The hospital became known as Whittingham Mental Hospital in 1923 having been known informally as Whittingham Asylum in the preceding years, rather than its full title of Fourth Lancashire County Asylum. The word asylum was officially banned in the naming of such facilities by the Mental Treatment Act 1930. It also allowed voluntary patients to enter the system for the first time and by 1939, 3,533 people were in residence in Whittingham, cared for by 548 members of staff.

Parts of the hospital were commandeered by the military again during World War II. The first to be treated at the facility were evacuees from Dunkirk. As the Allies marched towards Berlin, the injured were repatriated to facilities like Whittingham to be treated.

Whittingham Abandoned Hospital
The side of the St Luke’s Division building soon after abandonment.

As Britain recovered after the war, the facility was officially renamed Whittingham Hospital and was taken over by the newly formed National Health Service.

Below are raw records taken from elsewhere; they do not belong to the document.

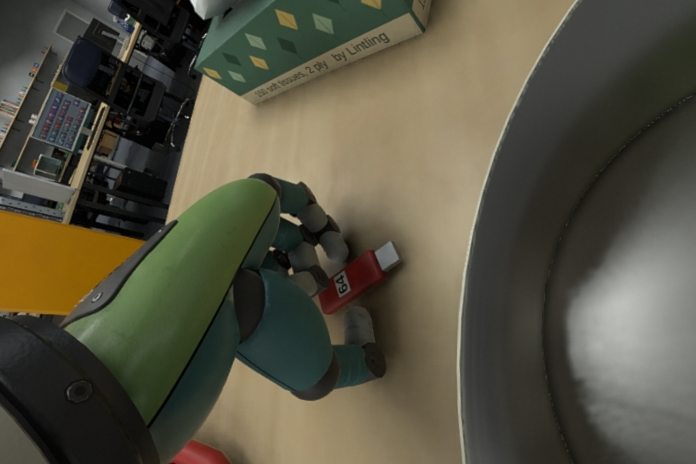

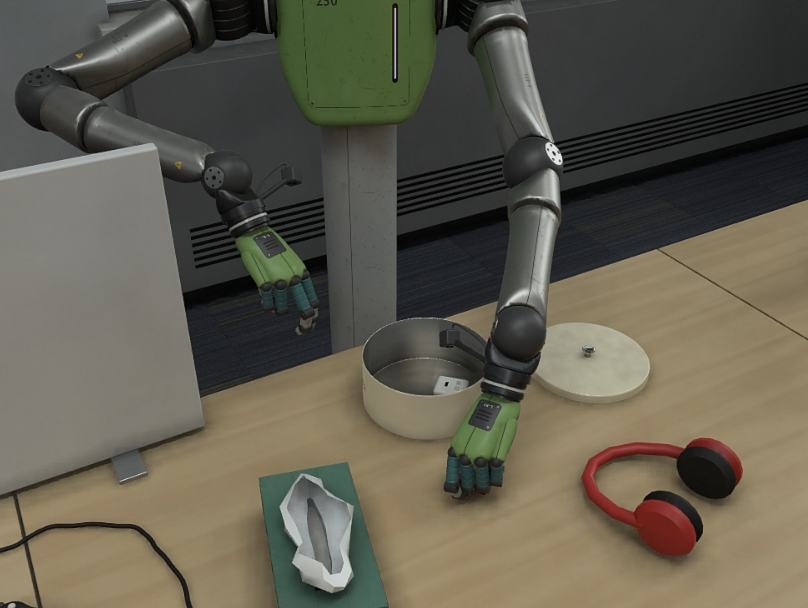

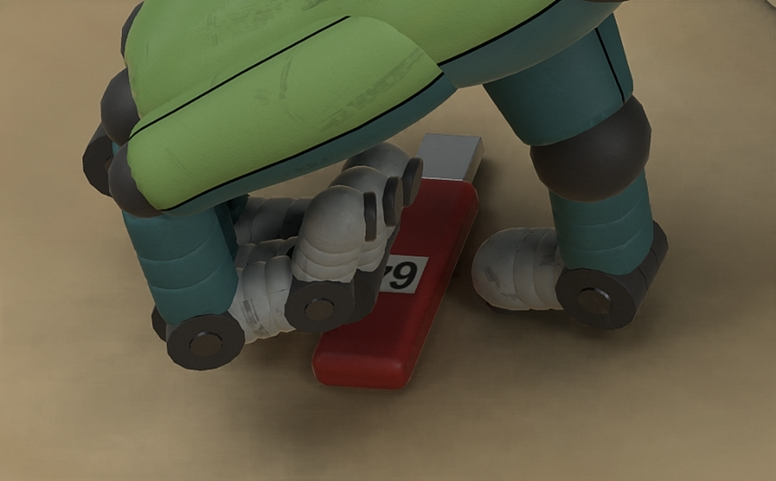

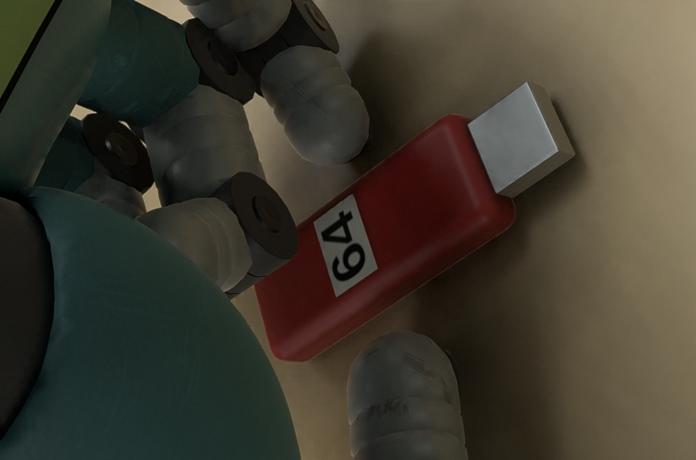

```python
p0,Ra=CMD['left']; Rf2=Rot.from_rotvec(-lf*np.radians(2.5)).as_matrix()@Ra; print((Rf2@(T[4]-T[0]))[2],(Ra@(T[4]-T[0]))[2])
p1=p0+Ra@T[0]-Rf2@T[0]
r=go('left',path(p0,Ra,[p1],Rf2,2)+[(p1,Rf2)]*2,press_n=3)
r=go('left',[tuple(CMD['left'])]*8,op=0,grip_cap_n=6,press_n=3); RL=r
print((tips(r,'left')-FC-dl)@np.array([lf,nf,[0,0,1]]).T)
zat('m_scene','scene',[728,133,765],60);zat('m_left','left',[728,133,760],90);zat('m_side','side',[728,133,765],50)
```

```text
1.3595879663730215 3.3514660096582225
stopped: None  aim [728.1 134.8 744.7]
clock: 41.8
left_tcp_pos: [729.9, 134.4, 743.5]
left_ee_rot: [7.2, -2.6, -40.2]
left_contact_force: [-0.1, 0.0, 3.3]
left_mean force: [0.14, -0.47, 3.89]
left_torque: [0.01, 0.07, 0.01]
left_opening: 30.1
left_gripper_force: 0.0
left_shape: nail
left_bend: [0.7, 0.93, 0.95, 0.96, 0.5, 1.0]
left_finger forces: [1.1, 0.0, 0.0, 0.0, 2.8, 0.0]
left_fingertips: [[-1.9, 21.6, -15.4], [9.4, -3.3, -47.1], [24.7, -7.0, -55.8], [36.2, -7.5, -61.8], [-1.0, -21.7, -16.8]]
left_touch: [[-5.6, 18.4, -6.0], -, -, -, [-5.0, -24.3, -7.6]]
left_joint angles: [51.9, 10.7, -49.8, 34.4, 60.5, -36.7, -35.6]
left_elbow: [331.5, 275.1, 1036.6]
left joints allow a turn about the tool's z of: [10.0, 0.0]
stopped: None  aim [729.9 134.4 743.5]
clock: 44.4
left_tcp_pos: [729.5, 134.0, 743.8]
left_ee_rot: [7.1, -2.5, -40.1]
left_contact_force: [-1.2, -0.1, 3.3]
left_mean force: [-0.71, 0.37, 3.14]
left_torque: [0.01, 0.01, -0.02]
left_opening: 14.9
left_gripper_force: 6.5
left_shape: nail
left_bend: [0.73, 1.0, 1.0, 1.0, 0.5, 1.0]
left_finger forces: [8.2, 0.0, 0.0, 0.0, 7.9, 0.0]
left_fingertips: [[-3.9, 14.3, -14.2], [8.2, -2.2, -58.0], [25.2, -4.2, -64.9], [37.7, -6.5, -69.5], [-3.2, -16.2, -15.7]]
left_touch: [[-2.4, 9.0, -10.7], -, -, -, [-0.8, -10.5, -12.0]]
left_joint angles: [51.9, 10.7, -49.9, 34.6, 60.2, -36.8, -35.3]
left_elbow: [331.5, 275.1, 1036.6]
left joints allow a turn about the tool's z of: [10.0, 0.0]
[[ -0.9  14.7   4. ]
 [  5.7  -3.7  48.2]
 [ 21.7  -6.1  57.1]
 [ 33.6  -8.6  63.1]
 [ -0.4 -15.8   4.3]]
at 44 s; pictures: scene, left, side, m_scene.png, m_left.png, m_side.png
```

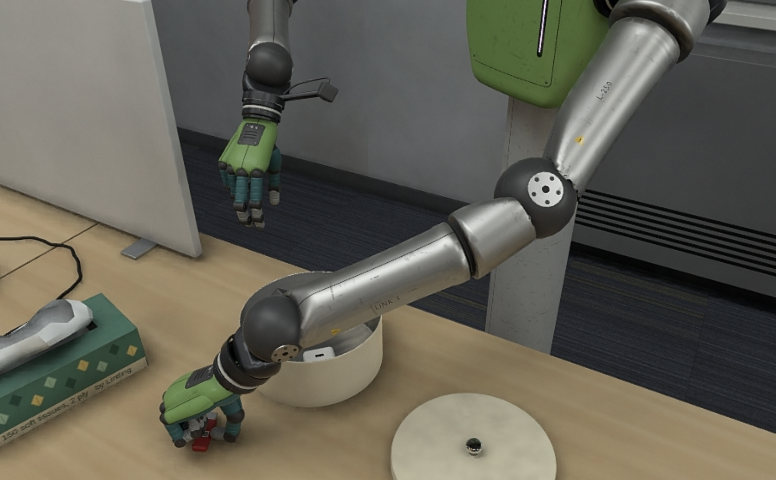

In the 1950s, Dr C.S. Parker and Mr Charles Breakall produced an early electroencephalograph (EEG) machine to record electrical activity of the brain. Today, this technology is used to help diagnose epilepsy and other brain disorders.

A meeting of student nurses on 18 July 1967 resulted in a number of complaints about cruelty and ill treatment being submitted to management. At first, the complaints were covered up but eventually, the hospital management committee launched an investigation. They discovered a number of major issues at the facility. These included patients being locked outside or in washrooms and cupboards, patients being dragged by their hair, patients being fed on only bread and jam, patients strangled with a wet towel until they passed out, patients being punched until they lost consciousness. There was an incident in which two male nurses poured methylated spirits into the slippers of one patient and into the dressing gown pocket of another and set them alight. Further to this, major issues were found within the buildings such as pest infestation, leaks and damp. There was also found to be a culture of petty theft on the wards and of serious fraud and embezzlement in some administrative offices.

St Luke’s Division abandoned asylum
A shot of the site of the building much later (and on another side) to the above. It is in much worse state of dereliction.

Whittingham Hospital went into decline after the investigation as parts of the facility were closed. New medication in the 1970s and 1980s led to a reduction in mental health facilites in general in this period. In the early 1990s, services at Whittingham began to be wound down and it eventually closed in 1995. A new, smaller mental health facility called Guild Lodge was built on the site and opened in 1999.

The Guild Park housing development was planned for the site with 650 new homes to be built however the economic downturn of the late 2000s halted the development. Many of the buildings on the site have now been demolished although some will be retained, notably the original main entrance block and the grade II listed St John’s Church.